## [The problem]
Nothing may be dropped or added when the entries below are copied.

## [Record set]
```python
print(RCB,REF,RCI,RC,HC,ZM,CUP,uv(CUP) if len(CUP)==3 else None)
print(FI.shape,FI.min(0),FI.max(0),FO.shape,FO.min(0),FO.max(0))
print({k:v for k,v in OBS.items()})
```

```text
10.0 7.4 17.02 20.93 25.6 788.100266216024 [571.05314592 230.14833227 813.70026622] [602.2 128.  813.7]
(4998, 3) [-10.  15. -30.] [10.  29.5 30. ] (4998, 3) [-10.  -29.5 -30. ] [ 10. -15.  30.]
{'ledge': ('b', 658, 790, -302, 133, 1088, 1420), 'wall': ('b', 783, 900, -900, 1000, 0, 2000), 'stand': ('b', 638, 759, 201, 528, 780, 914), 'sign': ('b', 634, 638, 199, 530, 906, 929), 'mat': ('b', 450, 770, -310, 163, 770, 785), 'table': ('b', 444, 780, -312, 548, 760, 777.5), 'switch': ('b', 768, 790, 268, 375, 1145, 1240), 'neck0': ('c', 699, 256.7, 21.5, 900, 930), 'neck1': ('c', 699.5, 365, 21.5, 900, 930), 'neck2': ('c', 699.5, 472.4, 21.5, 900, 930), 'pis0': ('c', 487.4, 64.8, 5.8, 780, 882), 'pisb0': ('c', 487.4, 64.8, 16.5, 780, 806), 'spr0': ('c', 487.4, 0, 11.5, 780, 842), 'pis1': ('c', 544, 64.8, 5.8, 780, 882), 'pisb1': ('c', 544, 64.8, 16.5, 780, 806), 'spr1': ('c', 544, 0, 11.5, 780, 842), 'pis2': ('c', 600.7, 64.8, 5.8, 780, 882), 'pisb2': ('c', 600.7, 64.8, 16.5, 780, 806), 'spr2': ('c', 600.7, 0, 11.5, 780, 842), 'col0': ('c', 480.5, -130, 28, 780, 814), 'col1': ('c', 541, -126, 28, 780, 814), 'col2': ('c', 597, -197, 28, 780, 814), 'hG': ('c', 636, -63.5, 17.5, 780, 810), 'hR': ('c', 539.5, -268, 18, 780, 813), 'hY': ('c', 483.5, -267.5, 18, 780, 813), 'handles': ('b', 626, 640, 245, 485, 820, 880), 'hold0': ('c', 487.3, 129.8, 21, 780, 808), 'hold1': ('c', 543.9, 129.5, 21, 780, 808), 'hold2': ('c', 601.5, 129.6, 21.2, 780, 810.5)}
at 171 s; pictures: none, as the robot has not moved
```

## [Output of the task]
```python
print(RCB,REF,RCI,RC,HC,ZM,CUP,uv(CUP) if len(CUP)==3 else None)
print(FI.shape,FI.min(0),FI.max(0),FO.shape,FO.min(0),FO.max(0))
print({k:v for k,v in OBS.items()})
```

```text
10.0 7.4 17.02 20.93 25.6 788.100266216024 [571.05314592 230.14833227 813.70026622] [602.2 128.  813.7]
(4998, 3) [-10.  15. -30.] [10.  29.5 30. ] (4998, 3) [-10.  -29.5 -30. ] [ 10. -15.  30.]
{'ledge': ('b', 658, 790, -302, 133, 1088, 1420), 'wall': ('b', 783, 900, -900, 1000, 0, 2000), 'stand': ('b', 638, 759, 201, 528, 780, 914), 'sign': ('b', 634, 638, 199, 530, 906, 929), 'mat': ('b', 450, 770, -310, 163, 770, 785), 'table': ('b', 444, 780, -312, 548, 760, 777.5), 'switch': ('b', 768, 790, 268, 375, 1145, 1240), 'neck0': ('c', 699, 256.7, 21.5, 900, 930), 'neck1': ('c', 699.5, 365, 21.5, 900, 930), 'neck2': ('c', 699.5, 472.4, 21.5, 900, 930), 'pis0': ('c', 487.4, 64.8, 5.8, 780, 882), 'pisb0': ('c', 487.4, 64.8, 16.5, 780, 806), 'spr0': ('c', 487.4, 0, 11.5, 780, 842), 'pis1': ('c', 544, 64.8, 5.8, 780, 882), 'pisb1': ('c', 544, 64.8, 16.5, 780, 806), 'spr1': ('c', 544, 0, 11.5, 780, 842), 'pis2': ('c', 600.7, 64.8, 5.8, 780, 882), 'pisb2': ('c', 600.7, 64.8, 16.5, 780, 806), 'spr2': ('c', 600.7, 0, 11.5, 780, 842), 'col0': ('c', 480.5, -130, 28, 780, 814), 'col1': ('c', 541, -126, 28, 780, 814), 'col2': ('c', 597, -197, 28, 780, 814), 'hG': ('c', 636, -63.5, 17.5, 780, 810), 'hR': ('c', 539.5, -268, 18, 780, 813), 'hY': ('c', 483.5, -267.5, 18, 780, 813), 'handles': ('b', 626, 640, 245, 485, 820, 880), 'hold0': ('c', 487.3, 129.8, 21, 780, 808), 'hold1': ('c', 543.9, 129.5, 21, 780, 808), 'hold2': ('c', 601.5, 129.6, 21.2, 780, 810.5)}
at 171 s; pictures: none, as the robot has not moved
```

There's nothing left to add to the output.